A failed IPO or a failure to live up to shareholders’ expectations can change what may have been a good business for the founders into a bankrupt entity. Although founders may be willing to ride out the losses for a while, shareholders rarely are. Many IPOs that raised millions before the Internet stock crash in 2000 are now defunct companies.

      Public companies must file an unending stream of reports with the SEC. They must file financial reports quarterly as well as annually. They also must file reports after specific events, such as bankruptcy or the sale of a company division.

      Quarterly reports

      Each quarter, public companies must file audited financial statements on Form 10Q, in addition to information about the company's market risk, controls and procedures, legal proceedings, and defaults on payments.

      Yearly report

      Each year, public companies must file an annual report with audited financial statements and information about

       Company history: How the company was started, who started it, and how it grew to its current level of operations

       Organizational structure: How the company is organized, who the key executives are, and who reports to whom

       Equity holdings: A list of the major shareholders and a summary of all outstanding stock

       Subsidiaries: Other businesses that the company owns wholly or partially

       Employee stock purchase and savings plans: Plans that allow employees to own stock by purchasing it or participating in a savings plan

       Incorporation: Information about where the company is incorporated

       Legal proceedings: Information about any ongoing legal matters that may be material to the company

       Changes or disagreements with accountants: Information about financial disclosures, controls and procedures, executive compensation, and accounting fees and services

      

In addition to the regular reports, public companies must file an 8-K, a form for reporting any major events that can impact the company's financial position.

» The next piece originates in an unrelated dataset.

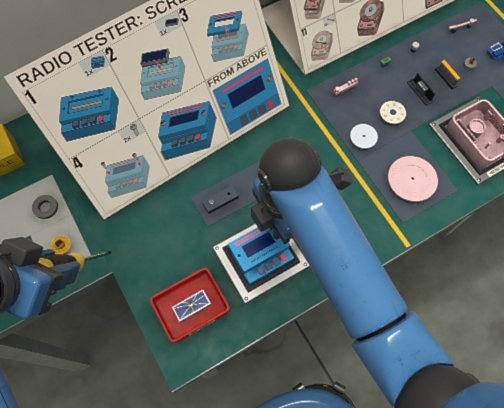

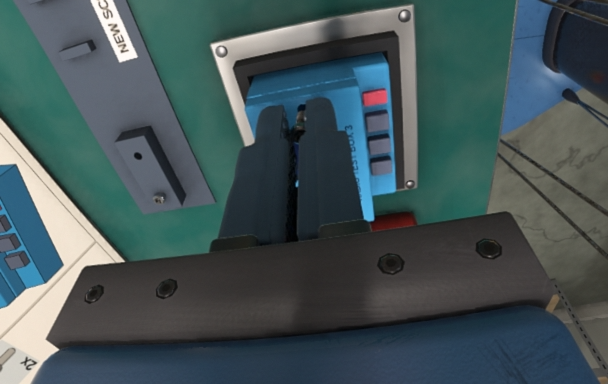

A major event may be the acquisition of another company, the sale of a company or division, bankruptcy, the resignation of directors, or a change in the fiscal year. A public company must report any event that falls under this requirement on the 8-K to the SEC within four days of the event's occurrence. I discuss the rules for SEC Form 8-K in greater detail in Chapter 19.

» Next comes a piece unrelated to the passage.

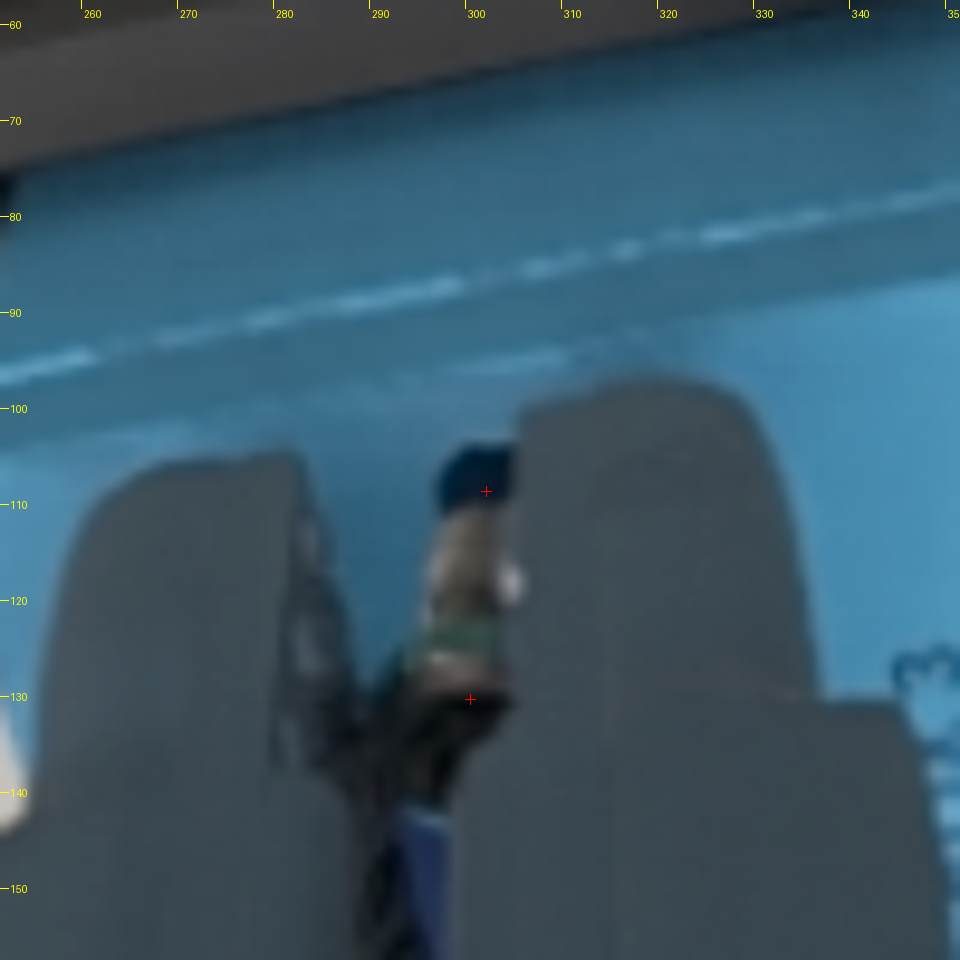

      The rules of the Sarbanes-Oxley Act

      All the scandals about public companies that emerged in the early 2000s have made this entire reporting process riskier and more costly for company owners. In 2002, Congress passed a bill called the Sarbanes-Oxley Act to try to correct some of the problems in financial reporting. This bill passed as details emerged about how corporate officials from companies like Enron, MCI, and Tyco hid information from the SEC.

      New SEC rules issued after the Sarbanes-Oxley Act passed require CEOs and CFOs to certify financial and other information contained in their quarterly and annual reports. They must certify that

       They've established, maintained, and regularly evaluated effective disclosure controls and procedures.

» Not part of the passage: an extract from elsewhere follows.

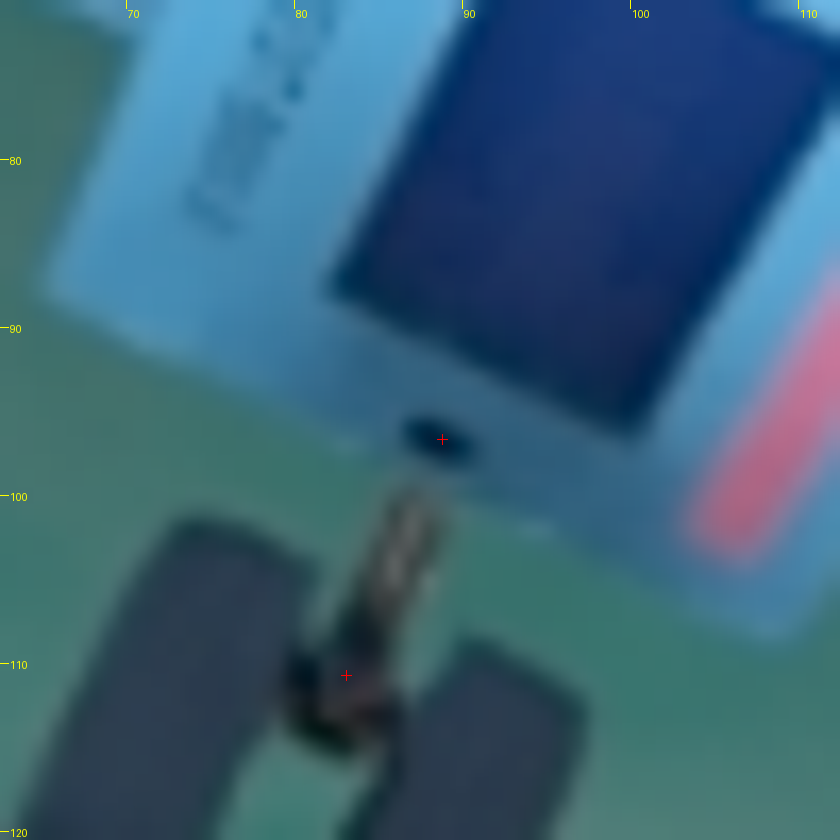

       They've made disclosures to the auditors and audit committee of the board of directors about internal controls.

       They've included information in the quarterly and annual reports about their evaluation of the controls in place, as well as about any significant changes in their internal controls or any other factors that could significantly affect controls after the initial evaluation.

      

If a CEO or CFO certifies this information and that information later proves to be false, they can end up facing criminal charges. Since the passage of the Sarbanes-Oxley Act, companies have delayed releasing financial reports if the CEO or CFO has any questions rather than risk charges. You'll probably hear more about delays in reporting as CEOs and CFOs become more reluctant to sign off on financial reports that may have questionable information. Shareholders often panic when they hear about a delay, and stock prices drop.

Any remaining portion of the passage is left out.